Yine sanıklardan itirafçı Adem Yakin’in Ramazan Elçi’nin ölüm tarihinin 1994 olduğunu hatırlatması üzerine müdafi avukatlardan Serhat Eren, "Siz öldürdüğünüz kişilerin ölüm tarihini iyi bilirsiniz" demesi üzerine kısa süreli gerginlik yaşandı. Yakin ise avukatı ispata davet etti.
Diyarbakır Cumhuriyet Başsavcılığınca hazırlanan 104 sayfalık iddianamede, sanıkların TCK`nın ``Adam öldürmek``, ``Cürüm işlemek için teşekkül oluşturmak`` ve ``Adam öldürmeye azmettirmek`` suçlarından cezalandırılmaları isteniyor.

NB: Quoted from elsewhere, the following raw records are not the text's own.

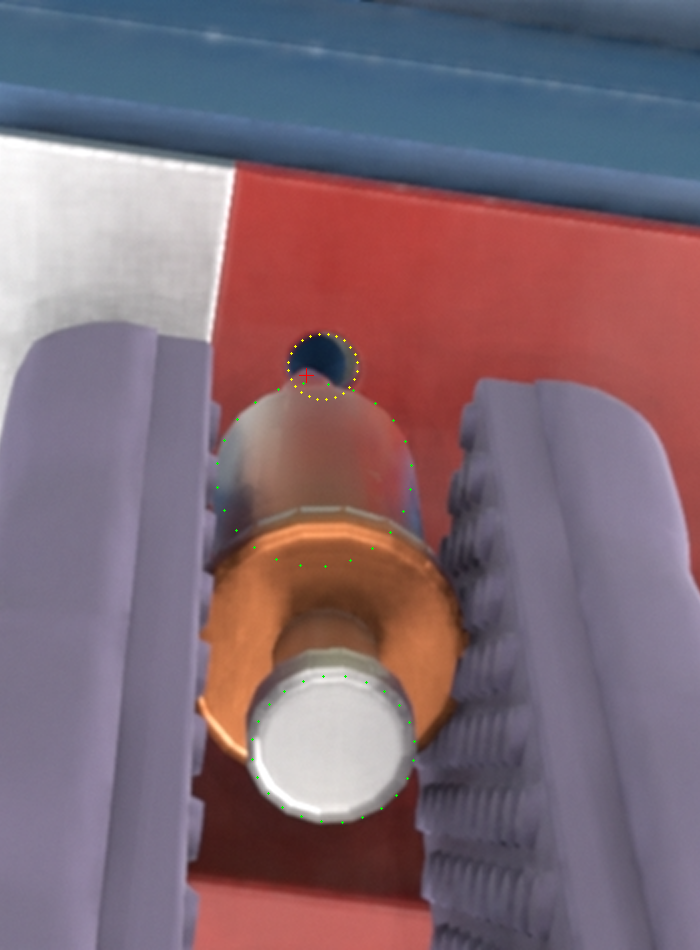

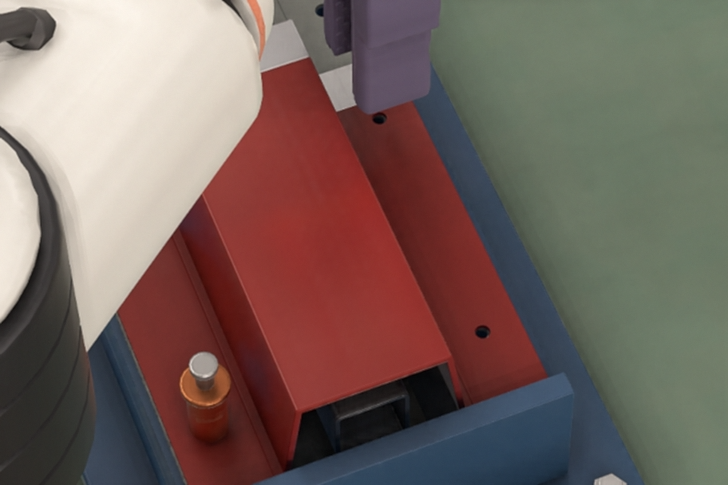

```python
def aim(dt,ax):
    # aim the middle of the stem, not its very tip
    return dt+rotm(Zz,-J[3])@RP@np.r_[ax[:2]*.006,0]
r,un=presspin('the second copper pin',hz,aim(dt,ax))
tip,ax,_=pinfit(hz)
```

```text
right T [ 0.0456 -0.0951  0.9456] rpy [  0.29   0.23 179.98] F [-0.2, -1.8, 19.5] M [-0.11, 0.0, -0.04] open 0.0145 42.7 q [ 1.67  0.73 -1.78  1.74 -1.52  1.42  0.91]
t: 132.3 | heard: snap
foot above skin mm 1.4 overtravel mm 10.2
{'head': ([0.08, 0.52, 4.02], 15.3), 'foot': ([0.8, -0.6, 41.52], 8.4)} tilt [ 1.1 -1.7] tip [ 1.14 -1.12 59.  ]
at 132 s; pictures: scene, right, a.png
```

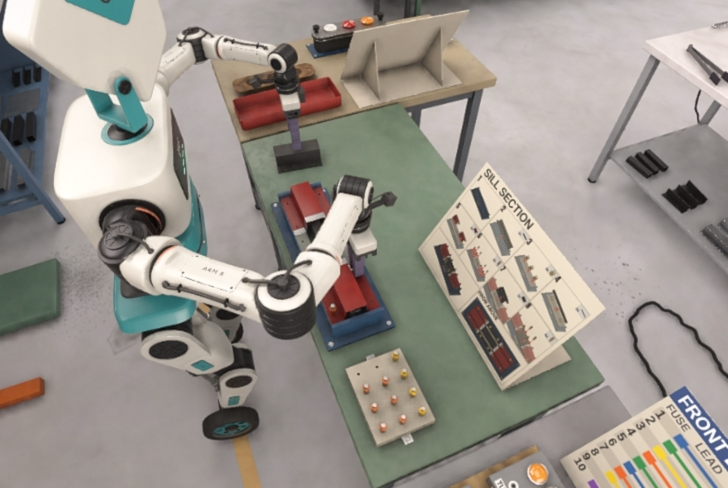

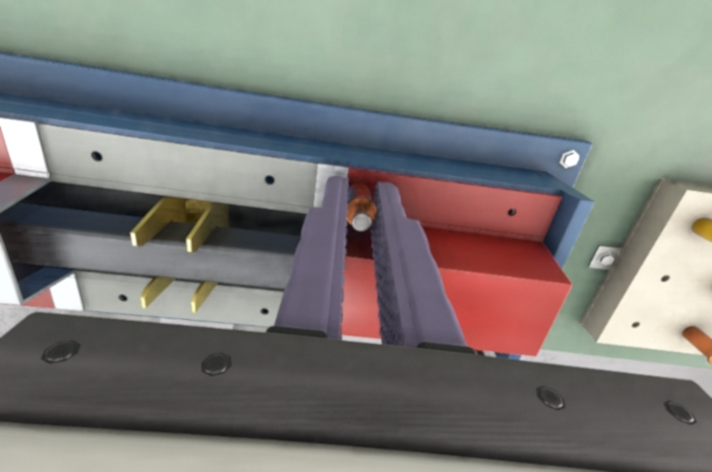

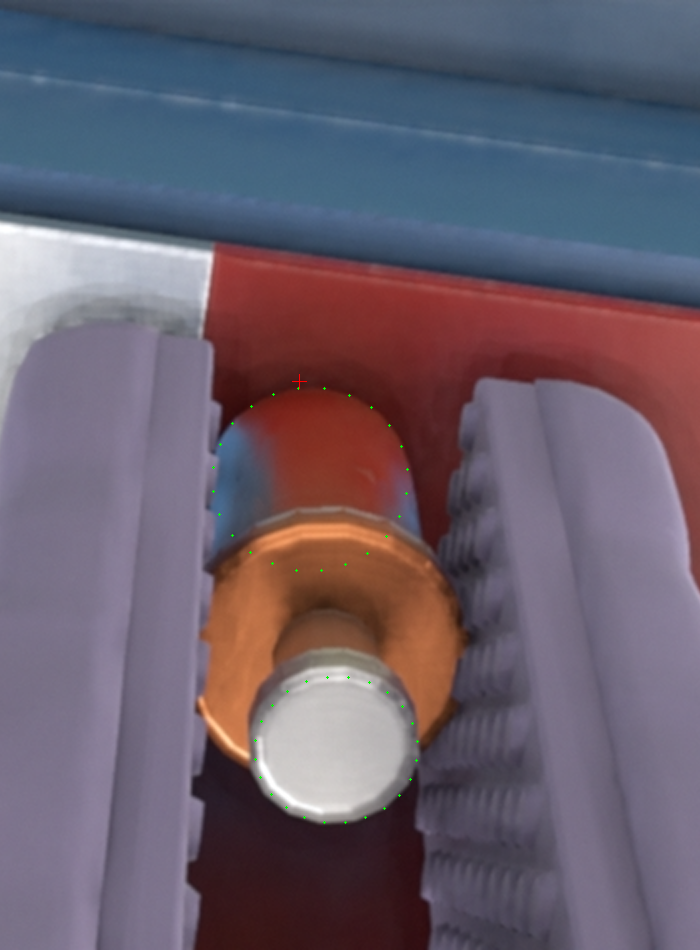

Sanıklardan Cemal Temizöz`ün dokuz, Kamil Atağ`ın yedi, Tamer Atağ`ın iki, Adem Yakin`in yedi, Hıdır Altuğ`un üç, Fırat Altın`ın altı, Kukel Atağ`ın ise bir kez ağırlaştırılmış müebbet hapisle cezalandırılmaları talep ediliyor. Sanık Temizöz`ün 1993`te Cizre`de ``Terörle mücadele ediliyor`` görüntüsü altında ``Korucu, itirafçı ve uzman çavuşlardan bir grup oluşturduğu, grubun süreç içerisinde asli görevinden ayrılarak, terör örgütü PKK`ya yardım ettiğinin değerlendirildiği ya da özel sebeplerden dolayı gözaltına aldıkları kişileri sorguladığı`` ileri sürülen iddianamede, grubun sorgulanan bu kişilerden bir kısmını öldürdüğü iddia ediliyor.